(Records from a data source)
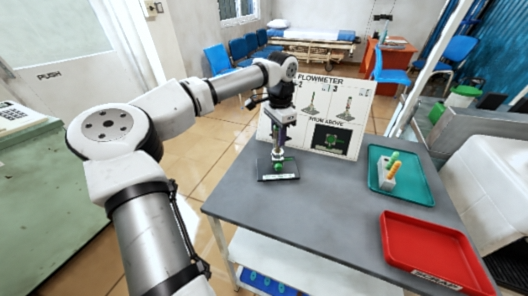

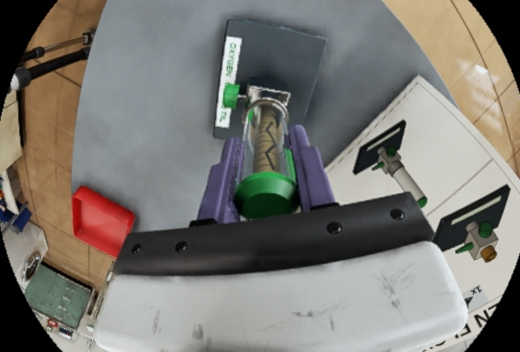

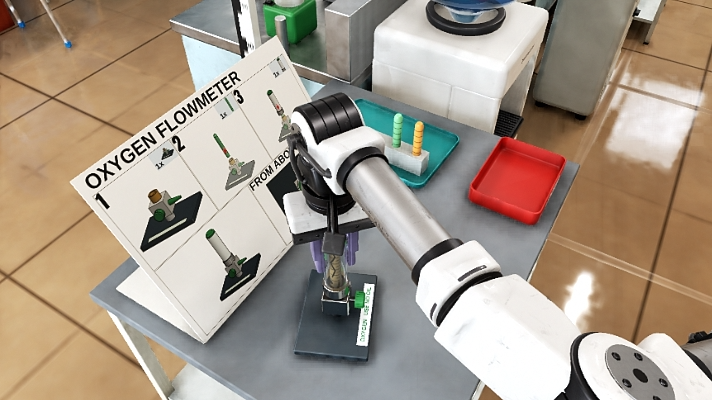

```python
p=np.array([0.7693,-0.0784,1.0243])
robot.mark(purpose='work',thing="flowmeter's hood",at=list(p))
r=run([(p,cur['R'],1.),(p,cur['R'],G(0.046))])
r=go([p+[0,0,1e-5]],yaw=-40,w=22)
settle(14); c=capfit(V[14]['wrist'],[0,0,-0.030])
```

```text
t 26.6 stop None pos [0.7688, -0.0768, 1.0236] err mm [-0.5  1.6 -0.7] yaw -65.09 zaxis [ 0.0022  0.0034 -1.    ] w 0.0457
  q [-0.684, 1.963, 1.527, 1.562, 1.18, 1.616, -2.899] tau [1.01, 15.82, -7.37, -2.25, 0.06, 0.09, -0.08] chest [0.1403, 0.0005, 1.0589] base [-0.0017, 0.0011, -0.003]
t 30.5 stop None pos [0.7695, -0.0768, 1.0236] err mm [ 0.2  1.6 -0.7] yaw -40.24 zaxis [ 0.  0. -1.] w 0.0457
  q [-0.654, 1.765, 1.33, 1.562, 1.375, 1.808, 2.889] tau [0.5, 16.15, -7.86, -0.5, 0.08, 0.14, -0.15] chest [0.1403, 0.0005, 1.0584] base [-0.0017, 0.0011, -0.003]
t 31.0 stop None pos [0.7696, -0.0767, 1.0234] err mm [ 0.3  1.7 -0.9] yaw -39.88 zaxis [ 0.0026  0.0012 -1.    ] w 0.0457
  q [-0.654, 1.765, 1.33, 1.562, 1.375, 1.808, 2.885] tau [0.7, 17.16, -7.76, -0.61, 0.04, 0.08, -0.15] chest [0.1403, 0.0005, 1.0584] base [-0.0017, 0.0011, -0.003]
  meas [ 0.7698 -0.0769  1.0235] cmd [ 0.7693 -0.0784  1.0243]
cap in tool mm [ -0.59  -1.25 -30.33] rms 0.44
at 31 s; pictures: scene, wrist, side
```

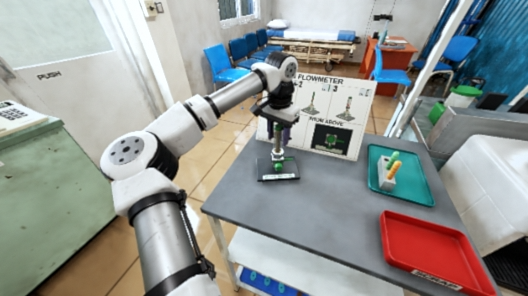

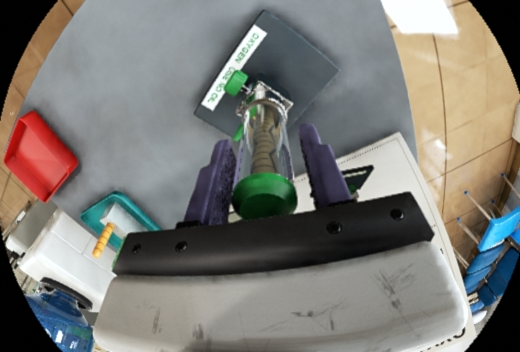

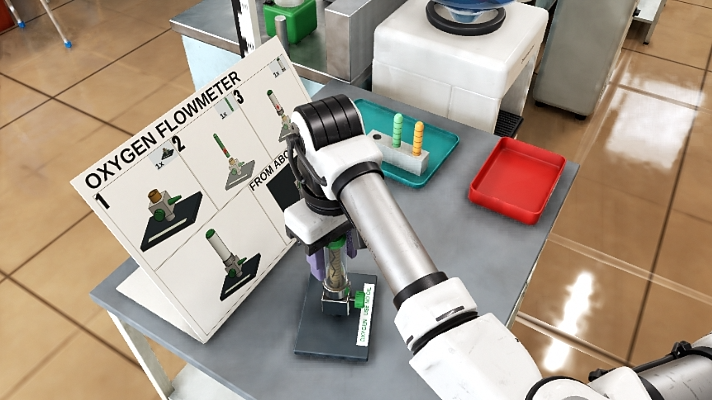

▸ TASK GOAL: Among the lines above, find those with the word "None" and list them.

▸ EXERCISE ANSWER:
t 26.6 stop None pos [0.7688, -0.0768, 1.0236] err mm [-0.5  1.6 -0.7] yaw -65.09 zaxis [ 0.0022  0.0034 -1.    ] w 0.0457
t 30.5 stop None pos [0.7695, -0.0768, 1.0236] err mm [ 0.2  1.6 -0.7] yaw -40.24 zaxis [ 0.  0. -1.] w 0.0457
t 31.0 stop None pos [0.7696, -0.0767, 1.0234] err mm [ 0.3  1.7 -0.9] yaw -39.88 zaxis [ 0.0026  0.0012 -1.    ] w 0.0457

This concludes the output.